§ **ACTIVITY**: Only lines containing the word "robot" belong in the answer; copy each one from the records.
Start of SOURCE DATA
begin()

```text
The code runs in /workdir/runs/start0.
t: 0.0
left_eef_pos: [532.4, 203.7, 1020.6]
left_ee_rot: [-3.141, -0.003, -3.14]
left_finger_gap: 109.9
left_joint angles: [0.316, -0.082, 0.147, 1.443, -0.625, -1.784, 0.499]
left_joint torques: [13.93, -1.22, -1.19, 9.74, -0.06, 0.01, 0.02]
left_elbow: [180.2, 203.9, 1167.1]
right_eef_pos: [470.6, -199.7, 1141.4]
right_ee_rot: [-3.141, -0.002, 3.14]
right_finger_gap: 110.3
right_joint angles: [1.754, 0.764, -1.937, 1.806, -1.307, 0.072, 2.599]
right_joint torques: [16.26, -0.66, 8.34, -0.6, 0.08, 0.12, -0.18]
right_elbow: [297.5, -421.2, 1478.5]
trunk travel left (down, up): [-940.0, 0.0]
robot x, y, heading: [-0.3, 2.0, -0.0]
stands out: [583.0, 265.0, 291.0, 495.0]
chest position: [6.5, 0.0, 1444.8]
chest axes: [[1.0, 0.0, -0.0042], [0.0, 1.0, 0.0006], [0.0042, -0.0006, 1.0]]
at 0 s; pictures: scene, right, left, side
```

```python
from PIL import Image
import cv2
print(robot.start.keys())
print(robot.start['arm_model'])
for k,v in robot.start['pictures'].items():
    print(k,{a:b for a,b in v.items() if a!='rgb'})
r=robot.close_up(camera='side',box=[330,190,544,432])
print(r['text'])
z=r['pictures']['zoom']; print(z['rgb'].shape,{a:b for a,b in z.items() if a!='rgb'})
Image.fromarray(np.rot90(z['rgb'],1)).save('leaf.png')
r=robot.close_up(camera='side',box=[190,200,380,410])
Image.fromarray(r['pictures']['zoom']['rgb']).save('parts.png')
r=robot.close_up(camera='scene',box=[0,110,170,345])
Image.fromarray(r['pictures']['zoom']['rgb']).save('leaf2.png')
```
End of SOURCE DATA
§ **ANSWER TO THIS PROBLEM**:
robot x, y, heading: [-0.3, 2.0, -0.0]
print(robot.start.keys())
print(robot.start['arm_model'])
for k,v in robot.start['pictures'].items():
r=robot.close_up(camera='side',box=[330,190,544,432])
r=robot.close_up(camera='side',box=[190,200,380,410])
r=robot.close_up(camera='scene',box=[0,110,170,345])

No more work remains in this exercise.